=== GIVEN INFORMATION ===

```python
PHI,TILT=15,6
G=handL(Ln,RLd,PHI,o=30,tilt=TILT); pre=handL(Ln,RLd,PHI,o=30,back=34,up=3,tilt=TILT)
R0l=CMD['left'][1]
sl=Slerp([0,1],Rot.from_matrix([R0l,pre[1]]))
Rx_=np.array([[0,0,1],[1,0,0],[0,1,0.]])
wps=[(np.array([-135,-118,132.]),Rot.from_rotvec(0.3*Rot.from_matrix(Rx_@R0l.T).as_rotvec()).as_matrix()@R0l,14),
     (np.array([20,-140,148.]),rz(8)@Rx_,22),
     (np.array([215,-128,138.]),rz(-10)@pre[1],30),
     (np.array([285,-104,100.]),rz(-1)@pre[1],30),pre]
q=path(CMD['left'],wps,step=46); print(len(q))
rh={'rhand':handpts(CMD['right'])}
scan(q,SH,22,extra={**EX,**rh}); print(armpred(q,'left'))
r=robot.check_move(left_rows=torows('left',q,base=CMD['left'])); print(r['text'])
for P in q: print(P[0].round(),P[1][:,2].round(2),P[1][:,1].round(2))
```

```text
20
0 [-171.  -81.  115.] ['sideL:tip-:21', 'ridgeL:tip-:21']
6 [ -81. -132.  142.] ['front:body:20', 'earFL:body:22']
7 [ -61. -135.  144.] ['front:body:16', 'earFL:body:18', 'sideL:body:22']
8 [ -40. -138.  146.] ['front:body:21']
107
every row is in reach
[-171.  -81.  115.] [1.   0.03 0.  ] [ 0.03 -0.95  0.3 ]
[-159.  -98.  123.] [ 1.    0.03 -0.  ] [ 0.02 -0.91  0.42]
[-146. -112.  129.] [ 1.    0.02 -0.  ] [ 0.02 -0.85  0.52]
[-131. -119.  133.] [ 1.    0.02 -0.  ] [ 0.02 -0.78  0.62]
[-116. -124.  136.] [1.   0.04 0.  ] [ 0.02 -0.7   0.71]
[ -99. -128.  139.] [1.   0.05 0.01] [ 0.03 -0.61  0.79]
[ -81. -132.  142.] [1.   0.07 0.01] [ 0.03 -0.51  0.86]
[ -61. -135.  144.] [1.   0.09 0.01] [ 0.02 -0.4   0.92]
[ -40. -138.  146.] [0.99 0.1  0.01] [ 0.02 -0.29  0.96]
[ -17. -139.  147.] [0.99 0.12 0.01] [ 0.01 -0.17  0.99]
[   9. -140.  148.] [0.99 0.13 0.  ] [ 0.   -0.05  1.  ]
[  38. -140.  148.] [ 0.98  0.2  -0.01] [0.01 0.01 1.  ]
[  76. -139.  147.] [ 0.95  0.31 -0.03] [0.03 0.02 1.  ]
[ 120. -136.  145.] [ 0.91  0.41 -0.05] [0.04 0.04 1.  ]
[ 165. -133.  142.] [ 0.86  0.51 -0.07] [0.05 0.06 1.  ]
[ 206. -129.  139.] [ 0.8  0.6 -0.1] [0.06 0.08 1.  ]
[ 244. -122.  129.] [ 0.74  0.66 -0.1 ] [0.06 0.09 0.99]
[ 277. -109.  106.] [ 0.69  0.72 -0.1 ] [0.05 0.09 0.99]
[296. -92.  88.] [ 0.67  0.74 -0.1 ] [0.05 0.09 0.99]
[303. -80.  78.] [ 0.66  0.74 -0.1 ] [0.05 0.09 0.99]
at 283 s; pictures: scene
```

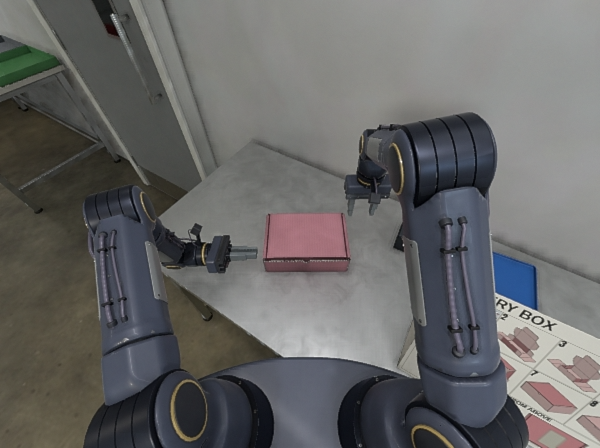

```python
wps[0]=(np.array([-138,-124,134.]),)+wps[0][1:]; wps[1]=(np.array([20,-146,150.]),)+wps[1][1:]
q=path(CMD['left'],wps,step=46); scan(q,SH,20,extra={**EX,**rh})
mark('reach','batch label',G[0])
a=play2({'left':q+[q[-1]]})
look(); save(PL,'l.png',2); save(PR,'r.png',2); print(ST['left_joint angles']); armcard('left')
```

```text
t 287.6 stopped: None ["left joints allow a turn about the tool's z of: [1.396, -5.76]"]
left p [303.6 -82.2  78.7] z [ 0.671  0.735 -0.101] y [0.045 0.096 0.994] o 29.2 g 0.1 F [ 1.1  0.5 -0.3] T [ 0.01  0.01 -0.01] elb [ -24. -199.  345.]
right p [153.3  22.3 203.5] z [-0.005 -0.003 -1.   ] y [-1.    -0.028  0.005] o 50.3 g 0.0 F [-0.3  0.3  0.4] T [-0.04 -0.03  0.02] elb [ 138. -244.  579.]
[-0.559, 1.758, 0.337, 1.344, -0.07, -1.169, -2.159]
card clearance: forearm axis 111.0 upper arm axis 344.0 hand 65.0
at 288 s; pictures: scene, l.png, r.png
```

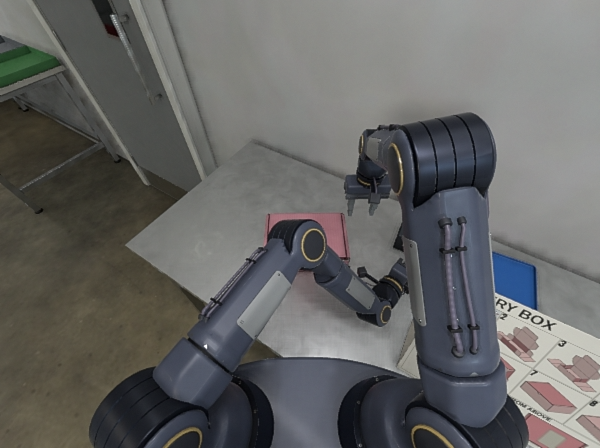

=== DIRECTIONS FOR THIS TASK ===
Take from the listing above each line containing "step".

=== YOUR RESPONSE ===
q=path(CMD['left'],wps,step=46); print(len(q))
q=path(CMD['left'],wps,step=46); scan(q,SH,20,extra={**EX,**rh})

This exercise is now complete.